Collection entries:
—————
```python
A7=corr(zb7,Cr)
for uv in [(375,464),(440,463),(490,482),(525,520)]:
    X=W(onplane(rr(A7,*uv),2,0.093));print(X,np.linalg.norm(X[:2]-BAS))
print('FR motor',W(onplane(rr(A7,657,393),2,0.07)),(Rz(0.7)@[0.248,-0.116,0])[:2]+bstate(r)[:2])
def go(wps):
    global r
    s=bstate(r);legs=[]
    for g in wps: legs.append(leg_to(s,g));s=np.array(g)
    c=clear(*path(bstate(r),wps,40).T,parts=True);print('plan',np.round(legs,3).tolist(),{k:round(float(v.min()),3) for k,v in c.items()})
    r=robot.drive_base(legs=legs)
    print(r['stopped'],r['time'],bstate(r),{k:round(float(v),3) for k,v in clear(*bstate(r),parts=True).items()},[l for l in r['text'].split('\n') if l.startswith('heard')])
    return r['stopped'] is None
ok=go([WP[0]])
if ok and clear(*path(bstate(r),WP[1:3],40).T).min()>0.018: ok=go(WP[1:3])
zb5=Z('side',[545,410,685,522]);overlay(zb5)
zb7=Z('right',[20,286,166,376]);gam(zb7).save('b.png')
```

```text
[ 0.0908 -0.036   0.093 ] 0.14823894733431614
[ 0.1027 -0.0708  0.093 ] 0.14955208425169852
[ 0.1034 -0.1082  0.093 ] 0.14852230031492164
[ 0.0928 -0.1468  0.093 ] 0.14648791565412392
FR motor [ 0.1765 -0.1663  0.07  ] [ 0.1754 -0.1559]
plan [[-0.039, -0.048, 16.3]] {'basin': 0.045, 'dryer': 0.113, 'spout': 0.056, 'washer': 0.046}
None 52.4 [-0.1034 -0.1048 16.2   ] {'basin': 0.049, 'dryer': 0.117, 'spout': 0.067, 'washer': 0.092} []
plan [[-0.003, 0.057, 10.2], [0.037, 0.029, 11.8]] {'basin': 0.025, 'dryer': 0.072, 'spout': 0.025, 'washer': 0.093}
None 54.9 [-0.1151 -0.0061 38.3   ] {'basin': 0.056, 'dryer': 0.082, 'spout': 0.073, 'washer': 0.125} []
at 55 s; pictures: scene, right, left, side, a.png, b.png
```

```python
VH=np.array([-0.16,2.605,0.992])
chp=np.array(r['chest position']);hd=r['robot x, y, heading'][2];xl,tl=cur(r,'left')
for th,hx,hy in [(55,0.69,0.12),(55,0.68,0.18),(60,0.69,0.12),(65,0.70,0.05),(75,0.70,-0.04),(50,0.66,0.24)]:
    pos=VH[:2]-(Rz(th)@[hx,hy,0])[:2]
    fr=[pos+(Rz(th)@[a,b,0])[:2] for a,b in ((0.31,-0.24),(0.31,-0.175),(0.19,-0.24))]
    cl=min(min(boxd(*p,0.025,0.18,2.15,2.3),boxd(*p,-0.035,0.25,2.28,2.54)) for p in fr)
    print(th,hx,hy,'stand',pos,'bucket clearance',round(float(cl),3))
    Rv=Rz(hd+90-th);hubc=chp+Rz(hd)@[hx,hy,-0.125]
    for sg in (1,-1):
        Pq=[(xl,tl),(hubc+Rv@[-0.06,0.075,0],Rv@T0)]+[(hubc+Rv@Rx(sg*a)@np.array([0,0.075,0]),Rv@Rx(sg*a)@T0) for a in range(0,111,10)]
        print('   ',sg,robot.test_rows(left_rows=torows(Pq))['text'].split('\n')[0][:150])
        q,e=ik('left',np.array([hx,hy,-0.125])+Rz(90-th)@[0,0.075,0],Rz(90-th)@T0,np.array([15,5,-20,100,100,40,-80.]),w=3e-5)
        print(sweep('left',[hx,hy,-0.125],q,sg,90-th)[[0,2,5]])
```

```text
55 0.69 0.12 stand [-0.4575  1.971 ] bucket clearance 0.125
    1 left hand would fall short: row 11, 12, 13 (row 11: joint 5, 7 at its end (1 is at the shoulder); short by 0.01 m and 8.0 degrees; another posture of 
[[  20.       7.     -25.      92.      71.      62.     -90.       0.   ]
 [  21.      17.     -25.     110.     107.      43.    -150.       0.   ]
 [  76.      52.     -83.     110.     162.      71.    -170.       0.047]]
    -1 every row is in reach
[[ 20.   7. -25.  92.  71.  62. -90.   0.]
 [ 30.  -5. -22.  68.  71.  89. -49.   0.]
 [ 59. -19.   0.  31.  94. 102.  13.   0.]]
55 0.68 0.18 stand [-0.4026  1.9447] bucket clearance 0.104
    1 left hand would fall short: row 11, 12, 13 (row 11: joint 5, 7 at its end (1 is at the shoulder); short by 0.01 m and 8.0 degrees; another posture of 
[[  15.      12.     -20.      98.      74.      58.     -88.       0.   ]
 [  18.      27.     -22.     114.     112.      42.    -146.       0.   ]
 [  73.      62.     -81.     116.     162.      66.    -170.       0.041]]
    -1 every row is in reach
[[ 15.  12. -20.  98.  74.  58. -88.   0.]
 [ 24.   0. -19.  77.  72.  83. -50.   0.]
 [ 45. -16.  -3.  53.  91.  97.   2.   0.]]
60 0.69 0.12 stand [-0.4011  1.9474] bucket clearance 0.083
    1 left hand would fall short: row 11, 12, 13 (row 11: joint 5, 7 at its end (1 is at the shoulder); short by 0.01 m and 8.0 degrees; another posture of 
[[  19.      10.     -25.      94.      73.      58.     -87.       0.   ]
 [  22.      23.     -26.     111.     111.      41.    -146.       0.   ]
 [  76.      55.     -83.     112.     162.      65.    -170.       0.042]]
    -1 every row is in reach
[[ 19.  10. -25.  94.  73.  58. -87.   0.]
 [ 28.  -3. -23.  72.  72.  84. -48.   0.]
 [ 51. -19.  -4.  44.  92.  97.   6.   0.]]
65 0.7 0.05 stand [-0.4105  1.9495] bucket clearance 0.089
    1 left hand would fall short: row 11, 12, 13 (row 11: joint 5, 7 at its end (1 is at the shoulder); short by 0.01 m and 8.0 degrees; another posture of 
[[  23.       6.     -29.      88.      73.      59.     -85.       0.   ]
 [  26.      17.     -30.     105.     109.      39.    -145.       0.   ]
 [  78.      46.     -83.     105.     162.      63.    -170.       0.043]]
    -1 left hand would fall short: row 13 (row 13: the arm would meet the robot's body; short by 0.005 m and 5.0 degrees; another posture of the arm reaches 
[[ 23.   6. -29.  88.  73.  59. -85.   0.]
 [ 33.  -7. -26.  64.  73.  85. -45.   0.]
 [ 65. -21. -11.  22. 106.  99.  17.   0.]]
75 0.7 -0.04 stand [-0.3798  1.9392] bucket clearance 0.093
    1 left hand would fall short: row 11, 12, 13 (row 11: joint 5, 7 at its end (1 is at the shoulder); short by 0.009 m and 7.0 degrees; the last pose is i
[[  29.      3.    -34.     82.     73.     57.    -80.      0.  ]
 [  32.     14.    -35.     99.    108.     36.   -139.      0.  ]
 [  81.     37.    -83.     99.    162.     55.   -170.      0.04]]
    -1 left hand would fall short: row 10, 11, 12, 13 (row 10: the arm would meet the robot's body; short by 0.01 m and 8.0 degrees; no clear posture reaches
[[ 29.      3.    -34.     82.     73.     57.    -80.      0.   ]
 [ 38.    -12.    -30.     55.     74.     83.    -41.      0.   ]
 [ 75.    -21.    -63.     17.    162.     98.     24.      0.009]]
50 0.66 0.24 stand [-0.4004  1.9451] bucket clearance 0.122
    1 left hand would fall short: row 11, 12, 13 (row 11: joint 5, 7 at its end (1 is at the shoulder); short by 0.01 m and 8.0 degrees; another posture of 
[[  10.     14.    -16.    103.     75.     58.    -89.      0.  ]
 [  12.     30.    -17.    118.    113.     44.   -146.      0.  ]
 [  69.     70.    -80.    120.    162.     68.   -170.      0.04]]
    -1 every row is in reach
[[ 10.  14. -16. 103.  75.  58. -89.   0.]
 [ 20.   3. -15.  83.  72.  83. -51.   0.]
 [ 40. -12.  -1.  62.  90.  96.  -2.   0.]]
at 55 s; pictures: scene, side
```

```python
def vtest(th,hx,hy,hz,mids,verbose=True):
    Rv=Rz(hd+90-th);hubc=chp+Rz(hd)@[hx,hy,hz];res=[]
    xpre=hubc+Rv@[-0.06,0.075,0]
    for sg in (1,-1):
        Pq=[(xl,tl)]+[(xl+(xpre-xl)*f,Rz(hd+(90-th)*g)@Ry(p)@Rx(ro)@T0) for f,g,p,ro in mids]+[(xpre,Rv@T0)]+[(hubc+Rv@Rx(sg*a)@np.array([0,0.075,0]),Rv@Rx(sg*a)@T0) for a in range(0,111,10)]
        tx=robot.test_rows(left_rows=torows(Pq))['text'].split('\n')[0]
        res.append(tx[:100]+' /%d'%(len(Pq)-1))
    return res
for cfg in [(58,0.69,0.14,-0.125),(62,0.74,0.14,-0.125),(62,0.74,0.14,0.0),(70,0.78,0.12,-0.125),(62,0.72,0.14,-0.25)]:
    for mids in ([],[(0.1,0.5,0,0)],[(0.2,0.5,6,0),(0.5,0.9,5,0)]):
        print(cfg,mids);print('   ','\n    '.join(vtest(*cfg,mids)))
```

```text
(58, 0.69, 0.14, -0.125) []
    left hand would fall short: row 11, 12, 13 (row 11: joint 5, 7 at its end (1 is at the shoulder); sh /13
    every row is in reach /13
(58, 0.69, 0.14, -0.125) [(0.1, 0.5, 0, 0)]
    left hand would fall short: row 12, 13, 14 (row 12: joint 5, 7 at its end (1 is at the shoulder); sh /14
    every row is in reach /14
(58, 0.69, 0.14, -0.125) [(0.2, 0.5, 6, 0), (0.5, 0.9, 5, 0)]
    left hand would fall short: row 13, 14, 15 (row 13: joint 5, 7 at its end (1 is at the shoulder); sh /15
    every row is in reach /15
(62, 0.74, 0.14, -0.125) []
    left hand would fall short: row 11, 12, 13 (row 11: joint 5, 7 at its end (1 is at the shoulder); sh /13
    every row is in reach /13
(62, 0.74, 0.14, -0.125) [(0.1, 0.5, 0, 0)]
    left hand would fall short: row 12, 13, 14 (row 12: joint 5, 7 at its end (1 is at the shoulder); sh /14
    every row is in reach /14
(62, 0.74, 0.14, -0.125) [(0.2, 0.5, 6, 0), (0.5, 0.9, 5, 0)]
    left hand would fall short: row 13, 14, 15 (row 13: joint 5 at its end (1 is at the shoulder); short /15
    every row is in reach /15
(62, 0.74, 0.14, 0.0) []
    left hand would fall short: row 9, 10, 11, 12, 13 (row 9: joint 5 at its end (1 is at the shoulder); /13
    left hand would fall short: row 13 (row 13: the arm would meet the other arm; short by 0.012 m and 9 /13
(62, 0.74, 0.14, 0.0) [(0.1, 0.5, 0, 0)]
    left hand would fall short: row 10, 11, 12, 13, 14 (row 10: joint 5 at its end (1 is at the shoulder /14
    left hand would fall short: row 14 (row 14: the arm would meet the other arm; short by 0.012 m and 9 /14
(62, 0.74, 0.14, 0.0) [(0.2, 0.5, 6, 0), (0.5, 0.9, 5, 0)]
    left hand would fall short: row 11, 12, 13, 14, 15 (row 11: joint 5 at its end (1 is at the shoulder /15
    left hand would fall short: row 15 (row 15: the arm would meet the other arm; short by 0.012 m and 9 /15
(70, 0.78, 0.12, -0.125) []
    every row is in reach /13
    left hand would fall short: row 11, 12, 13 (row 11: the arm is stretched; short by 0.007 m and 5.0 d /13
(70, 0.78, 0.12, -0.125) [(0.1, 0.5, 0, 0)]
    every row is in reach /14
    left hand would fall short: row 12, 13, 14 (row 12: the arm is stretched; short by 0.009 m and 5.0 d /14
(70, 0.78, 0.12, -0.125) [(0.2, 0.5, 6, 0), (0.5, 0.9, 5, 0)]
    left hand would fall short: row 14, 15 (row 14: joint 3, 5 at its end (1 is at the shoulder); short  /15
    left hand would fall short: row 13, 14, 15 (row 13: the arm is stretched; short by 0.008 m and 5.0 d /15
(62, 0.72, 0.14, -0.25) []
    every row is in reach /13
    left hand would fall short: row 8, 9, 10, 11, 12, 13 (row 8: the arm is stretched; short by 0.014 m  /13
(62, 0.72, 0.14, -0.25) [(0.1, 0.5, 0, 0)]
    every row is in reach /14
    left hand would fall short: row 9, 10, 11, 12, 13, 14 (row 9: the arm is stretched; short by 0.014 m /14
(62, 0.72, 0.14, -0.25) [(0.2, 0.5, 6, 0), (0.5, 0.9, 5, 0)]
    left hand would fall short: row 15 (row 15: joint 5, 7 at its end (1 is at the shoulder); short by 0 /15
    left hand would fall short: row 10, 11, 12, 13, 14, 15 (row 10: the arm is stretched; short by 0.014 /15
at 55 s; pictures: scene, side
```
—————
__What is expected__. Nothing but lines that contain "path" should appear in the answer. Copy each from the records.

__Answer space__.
    c=clear(*path(bstate(r),wps,40).T,parts=True);print('plan',np.round(legs,3).tolist(),{k:round(float(v.min()),3) for k,v in c.items()})
if ok and clear(*path(bstate(r),WP[1:3],40).T).min()>0.018: ok=go(WP[1:3])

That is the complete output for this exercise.